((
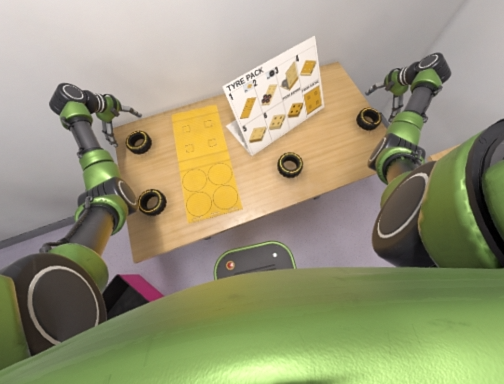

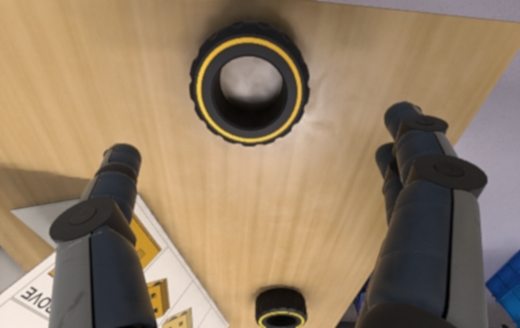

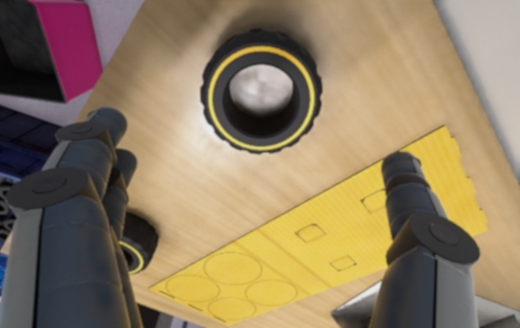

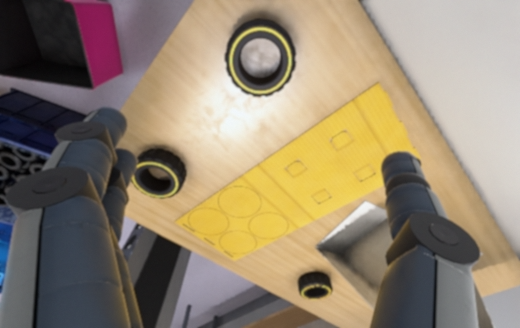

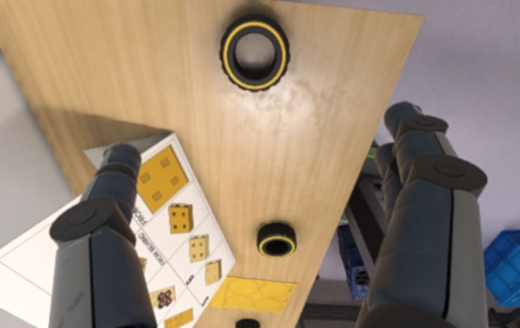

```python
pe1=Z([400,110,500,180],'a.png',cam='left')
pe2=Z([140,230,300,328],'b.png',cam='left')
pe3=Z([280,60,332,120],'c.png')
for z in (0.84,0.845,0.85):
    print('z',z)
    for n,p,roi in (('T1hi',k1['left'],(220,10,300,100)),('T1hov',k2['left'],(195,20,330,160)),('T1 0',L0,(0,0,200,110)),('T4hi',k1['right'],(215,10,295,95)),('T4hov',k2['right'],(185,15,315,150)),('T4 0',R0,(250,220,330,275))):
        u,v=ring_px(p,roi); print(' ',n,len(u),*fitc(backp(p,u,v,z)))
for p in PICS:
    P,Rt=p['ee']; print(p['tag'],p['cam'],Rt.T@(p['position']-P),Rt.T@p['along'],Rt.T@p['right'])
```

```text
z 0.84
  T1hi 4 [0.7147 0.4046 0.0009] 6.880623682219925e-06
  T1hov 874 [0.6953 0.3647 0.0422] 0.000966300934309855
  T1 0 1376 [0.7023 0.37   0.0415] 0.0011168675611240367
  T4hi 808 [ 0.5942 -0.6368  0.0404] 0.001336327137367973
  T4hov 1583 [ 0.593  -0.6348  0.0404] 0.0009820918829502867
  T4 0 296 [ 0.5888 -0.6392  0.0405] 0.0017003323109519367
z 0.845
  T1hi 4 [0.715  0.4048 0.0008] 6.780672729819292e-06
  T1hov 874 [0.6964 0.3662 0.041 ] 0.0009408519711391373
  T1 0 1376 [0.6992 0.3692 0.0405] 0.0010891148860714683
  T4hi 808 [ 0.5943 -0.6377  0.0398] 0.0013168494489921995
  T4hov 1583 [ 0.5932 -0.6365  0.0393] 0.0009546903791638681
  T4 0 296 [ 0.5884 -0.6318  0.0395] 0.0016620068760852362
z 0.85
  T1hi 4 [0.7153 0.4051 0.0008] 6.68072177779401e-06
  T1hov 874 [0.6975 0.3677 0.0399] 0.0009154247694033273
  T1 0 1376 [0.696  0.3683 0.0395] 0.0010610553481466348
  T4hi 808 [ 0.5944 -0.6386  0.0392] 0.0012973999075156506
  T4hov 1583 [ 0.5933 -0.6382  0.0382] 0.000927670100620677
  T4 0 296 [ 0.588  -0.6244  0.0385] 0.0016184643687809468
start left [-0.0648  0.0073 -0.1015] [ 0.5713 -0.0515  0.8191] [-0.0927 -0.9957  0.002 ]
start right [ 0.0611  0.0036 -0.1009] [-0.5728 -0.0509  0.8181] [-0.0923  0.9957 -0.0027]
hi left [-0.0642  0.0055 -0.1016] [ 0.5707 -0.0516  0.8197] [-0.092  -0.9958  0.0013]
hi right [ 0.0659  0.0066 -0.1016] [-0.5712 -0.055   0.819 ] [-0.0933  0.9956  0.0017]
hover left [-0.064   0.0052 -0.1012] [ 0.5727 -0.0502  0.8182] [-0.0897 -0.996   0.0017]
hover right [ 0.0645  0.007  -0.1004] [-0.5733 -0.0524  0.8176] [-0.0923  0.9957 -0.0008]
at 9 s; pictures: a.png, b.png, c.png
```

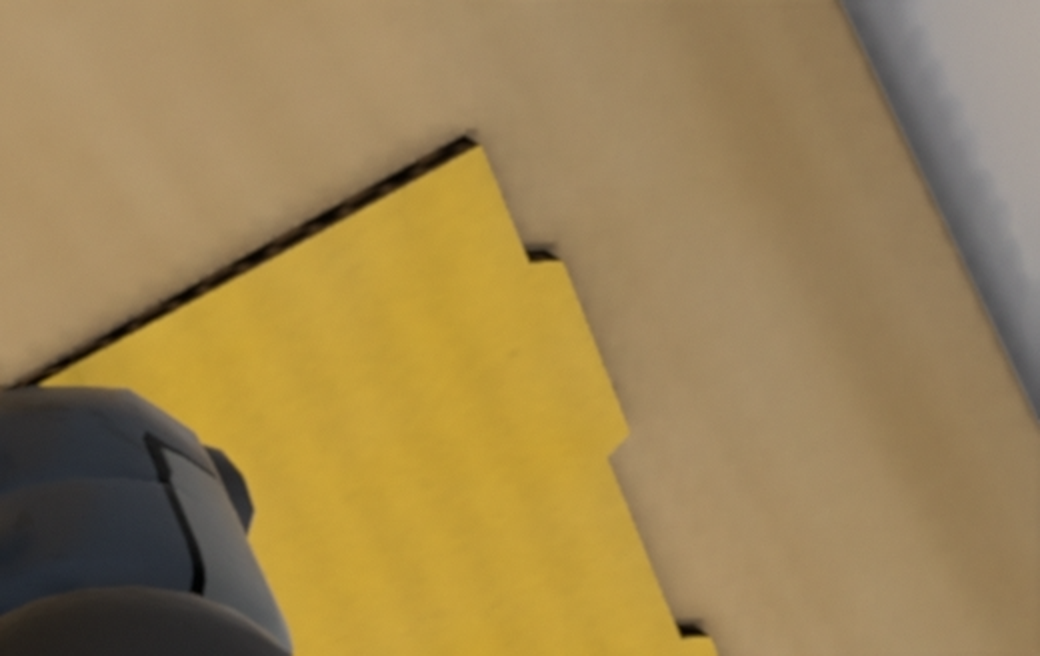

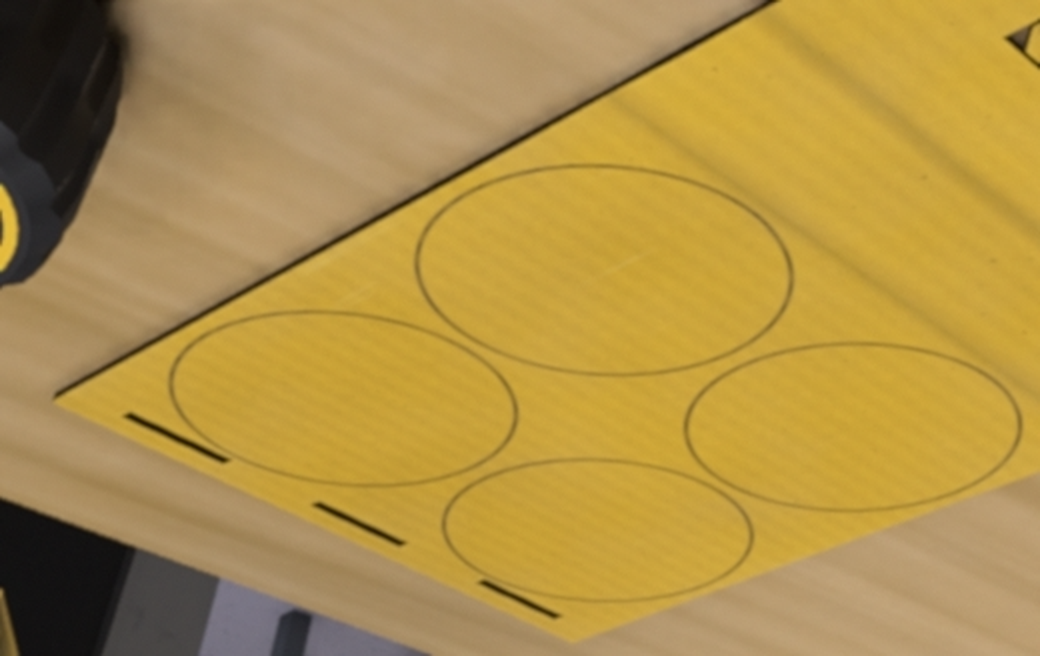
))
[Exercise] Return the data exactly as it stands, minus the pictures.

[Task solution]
```python
pe1=Z([400,110,500,180],'a.png',cam='left')
pe2=Z([140,230,300,328],'b.png',cam='left')
pe3=Z([280,60,332,120],'c.png')
for z in (0.84,0.845,0.85):
    print('z',z)
    for n,p,roi in (('T1hi',k1['left'],(220,10,300,100)),('T1hov',k2['left'],(195,20,330,160)),('T1 0',L0,(0,0,200,110)),('T4hi',k1['right'],(215,10,295,95)),('T4hov',k2['right'],(185,15,315,150)),('T4 0',R0,(250,220,330,275))):
        u,v=ring_px(p,roi); print(' ',n,len(u),*fitc(backp(p,u,v,z)))
for p in PICS:
    P,Rt=p['ee']; print(p['tag'],p['cam'],Rt.T@(p['position']-P),Rt.T@p['along'],Rt.T@p['right'])
```

```text
z 0.84
  T1hi 4 [0.7147 0.4046 0.0009] 6.880623682219925e-06
  T1hov 874 [0.6953 0.3647 0.0422] 0.000966300934309855
  T1 0 1376 [0.7023 0.37   0.0415] 0.0011168675611240367
  T4hi 808 [ 0.5942 -0.6368  0.0404] 0.001336327137367973
  T4hov 1583 [ 0.593  -0.6348  0.0404] 0.0009820918829502867
  T4 0 296 [ 0.5888 -0.6392  0.0405] 0.0017003323109519367
z 0.845
  T1hi 4 [0.715  0.4048 0.0008] 6.780672729819292e-06
  T1hov 874 [0.6964 0.3662 0.041 ] 0.0009408519711391373
  T1 0 1376 [0.6992 0.3692 0.0405] 0.0010891148860714683
  T4hi 808 [ 0.5943 -0.6377  0.0398] 0.0013168494489921995
  T4hov 1583 [ 0.5932 -0.6365  0.0393] 0.0009546903791638681
  T4 0 296 [ 0.5884 -0.6318  0.0395] 0.0016620068760852362
z 0.85
  T1hi 4 [0.7153 0.4051 0.0008] 6.68072177779401e-06
  T1hov 874 [0.6975 0.3677 0.0399] 0.0009154247694033273
  T1 0 1376 [0.696  0.3683 0.0395] 0.0010610553481466348
  T4hi 808 [ 0.5944 -0.6386  0.0392] 0.0012973999075156506
  T4hov 1583 [ 0.5933 -0.6382  0.0382] 0.000927670100620677
  T4 0 296 [ 0.588  -0.6244  0.0385] 0.0016184643687809468
start left [-0.0648  0.0073 -0.1015] [ 0.5713 -0.0515  0.8191] [-0.0927 -0.9957  0.002 ]
start right [ 0.0611  0.0036 -0.1009] [-0.5728 -0.0509  0.8181] [-0.0923  0.9957 -0.0027]
hi left [-0.0642  0.0055 -0.1016] [ 0.5707 -0.0516  0.8197] [-0.092  -0.9958  0.0013]
hi right [ 0.0659  0.0066 -0.1016] [-0.5712 -0.055   0.819 ] [-0.0933  0.9956  0.0017]
hover left [-0.064   0.0052 -0.1012] [ 0.5727 -0.0502  0.8182] [-0.0897 -0.996   0.0017]
hover right [ 0.0645  0.007  -0.1004] [-0.5733 -0.0524  0.8176] [-0.0923  0.9957 -0.0008]
at 9 s; pictures: a.png, b.png, c.png
```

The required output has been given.